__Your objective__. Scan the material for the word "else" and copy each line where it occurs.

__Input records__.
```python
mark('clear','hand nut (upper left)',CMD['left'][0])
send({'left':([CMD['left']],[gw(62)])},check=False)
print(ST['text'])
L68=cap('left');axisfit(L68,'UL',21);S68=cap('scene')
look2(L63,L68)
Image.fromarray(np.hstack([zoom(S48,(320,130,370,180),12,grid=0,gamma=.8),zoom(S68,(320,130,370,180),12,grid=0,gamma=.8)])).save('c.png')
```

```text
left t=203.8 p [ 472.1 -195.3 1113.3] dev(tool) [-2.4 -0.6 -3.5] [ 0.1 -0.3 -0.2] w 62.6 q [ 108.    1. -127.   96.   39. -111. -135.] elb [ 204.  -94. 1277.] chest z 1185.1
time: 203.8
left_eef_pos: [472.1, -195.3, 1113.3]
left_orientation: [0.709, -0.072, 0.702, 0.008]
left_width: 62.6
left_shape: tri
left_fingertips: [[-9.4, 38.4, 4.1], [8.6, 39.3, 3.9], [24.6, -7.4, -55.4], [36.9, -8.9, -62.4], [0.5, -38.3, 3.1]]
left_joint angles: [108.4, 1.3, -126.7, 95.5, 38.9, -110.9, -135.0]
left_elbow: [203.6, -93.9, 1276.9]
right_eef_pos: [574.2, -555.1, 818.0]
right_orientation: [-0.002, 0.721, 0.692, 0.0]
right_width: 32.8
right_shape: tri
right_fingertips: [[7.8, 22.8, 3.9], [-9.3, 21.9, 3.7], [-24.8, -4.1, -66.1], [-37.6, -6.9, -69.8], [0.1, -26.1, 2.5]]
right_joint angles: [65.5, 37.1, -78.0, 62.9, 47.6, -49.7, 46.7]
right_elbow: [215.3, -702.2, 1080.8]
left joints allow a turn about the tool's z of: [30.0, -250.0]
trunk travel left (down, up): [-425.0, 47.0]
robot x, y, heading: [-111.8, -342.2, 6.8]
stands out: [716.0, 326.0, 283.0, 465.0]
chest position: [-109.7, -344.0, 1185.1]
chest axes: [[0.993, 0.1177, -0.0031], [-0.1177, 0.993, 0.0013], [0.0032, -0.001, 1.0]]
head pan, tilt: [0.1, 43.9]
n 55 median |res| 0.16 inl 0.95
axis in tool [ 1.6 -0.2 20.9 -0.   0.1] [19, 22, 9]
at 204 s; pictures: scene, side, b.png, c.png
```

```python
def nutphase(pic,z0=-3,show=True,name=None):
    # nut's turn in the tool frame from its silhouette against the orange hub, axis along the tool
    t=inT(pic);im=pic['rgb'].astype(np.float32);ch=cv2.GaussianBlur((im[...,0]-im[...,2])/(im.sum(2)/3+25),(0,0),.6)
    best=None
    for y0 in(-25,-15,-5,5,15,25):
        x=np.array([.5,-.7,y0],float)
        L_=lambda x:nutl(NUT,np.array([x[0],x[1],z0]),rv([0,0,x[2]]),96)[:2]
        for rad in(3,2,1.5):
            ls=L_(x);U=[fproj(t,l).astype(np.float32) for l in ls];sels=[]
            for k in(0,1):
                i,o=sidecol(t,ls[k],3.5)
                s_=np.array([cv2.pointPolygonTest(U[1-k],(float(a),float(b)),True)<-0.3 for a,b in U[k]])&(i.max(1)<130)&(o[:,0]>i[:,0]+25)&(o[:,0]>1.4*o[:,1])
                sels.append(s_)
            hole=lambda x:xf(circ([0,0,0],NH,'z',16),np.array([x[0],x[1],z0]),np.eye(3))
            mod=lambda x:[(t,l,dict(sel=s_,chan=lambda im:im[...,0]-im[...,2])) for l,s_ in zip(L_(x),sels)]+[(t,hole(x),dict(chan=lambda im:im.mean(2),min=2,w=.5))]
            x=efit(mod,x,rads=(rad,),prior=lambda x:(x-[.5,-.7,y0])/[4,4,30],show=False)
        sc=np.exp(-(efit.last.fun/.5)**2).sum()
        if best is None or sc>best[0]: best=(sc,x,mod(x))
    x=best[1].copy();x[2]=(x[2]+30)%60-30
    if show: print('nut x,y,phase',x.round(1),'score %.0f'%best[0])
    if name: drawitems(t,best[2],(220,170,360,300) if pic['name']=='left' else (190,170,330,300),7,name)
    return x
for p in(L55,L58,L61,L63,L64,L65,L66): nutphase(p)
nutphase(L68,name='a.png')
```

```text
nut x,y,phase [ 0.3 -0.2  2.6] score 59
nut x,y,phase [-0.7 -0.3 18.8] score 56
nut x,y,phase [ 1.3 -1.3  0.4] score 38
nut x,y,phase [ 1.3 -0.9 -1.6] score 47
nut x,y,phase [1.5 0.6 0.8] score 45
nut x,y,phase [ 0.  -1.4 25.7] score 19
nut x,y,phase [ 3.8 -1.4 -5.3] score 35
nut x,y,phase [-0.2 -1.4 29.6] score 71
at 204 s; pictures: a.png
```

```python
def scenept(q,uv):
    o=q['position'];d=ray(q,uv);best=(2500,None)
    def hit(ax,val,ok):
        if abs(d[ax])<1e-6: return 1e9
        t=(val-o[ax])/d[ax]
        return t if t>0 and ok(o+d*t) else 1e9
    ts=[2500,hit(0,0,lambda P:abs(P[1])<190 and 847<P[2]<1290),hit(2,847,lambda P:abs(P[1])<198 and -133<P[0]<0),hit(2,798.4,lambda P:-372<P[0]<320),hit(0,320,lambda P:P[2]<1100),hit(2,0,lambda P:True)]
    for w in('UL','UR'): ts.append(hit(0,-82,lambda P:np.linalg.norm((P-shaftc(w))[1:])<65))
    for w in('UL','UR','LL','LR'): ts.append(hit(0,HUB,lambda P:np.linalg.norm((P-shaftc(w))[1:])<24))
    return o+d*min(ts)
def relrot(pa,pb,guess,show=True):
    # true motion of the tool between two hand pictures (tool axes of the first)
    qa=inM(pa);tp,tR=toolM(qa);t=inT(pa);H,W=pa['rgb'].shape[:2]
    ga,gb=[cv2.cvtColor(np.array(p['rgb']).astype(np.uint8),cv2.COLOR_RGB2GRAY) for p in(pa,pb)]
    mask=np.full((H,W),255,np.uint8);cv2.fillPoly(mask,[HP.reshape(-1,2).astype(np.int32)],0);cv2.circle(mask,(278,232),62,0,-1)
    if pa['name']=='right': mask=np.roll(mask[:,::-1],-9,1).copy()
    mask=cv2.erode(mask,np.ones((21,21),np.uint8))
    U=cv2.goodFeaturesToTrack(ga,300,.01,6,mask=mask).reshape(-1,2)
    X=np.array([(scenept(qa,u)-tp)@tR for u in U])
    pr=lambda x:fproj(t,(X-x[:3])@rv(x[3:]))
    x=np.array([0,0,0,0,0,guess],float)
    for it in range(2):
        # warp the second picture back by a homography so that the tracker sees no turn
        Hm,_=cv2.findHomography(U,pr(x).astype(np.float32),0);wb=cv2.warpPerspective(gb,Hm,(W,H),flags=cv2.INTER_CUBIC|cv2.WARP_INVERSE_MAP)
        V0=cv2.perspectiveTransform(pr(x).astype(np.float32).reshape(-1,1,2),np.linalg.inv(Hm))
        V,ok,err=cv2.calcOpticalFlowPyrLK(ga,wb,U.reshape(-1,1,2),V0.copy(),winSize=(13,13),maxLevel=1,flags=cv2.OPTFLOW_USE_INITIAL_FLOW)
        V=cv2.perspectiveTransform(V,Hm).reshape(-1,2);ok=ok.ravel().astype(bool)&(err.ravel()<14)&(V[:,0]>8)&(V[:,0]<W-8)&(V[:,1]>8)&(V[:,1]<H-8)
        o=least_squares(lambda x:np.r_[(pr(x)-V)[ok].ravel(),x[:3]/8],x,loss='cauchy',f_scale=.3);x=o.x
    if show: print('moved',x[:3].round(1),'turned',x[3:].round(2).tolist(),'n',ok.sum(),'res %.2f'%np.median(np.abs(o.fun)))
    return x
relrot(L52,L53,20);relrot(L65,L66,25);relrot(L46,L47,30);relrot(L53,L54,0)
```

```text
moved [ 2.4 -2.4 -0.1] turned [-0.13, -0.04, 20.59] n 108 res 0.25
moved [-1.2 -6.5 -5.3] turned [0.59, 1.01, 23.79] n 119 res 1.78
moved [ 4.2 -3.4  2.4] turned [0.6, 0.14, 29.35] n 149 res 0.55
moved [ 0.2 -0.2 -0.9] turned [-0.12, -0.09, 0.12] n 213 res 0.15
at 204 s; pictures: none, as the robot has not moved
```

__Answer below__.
    if name: drawitems(t,best[2],(220,170,360,300) if pic['name']=='left' else (190,170,330,300),7,name)
        return t if t>0 and ok(o+d*t) else 1e9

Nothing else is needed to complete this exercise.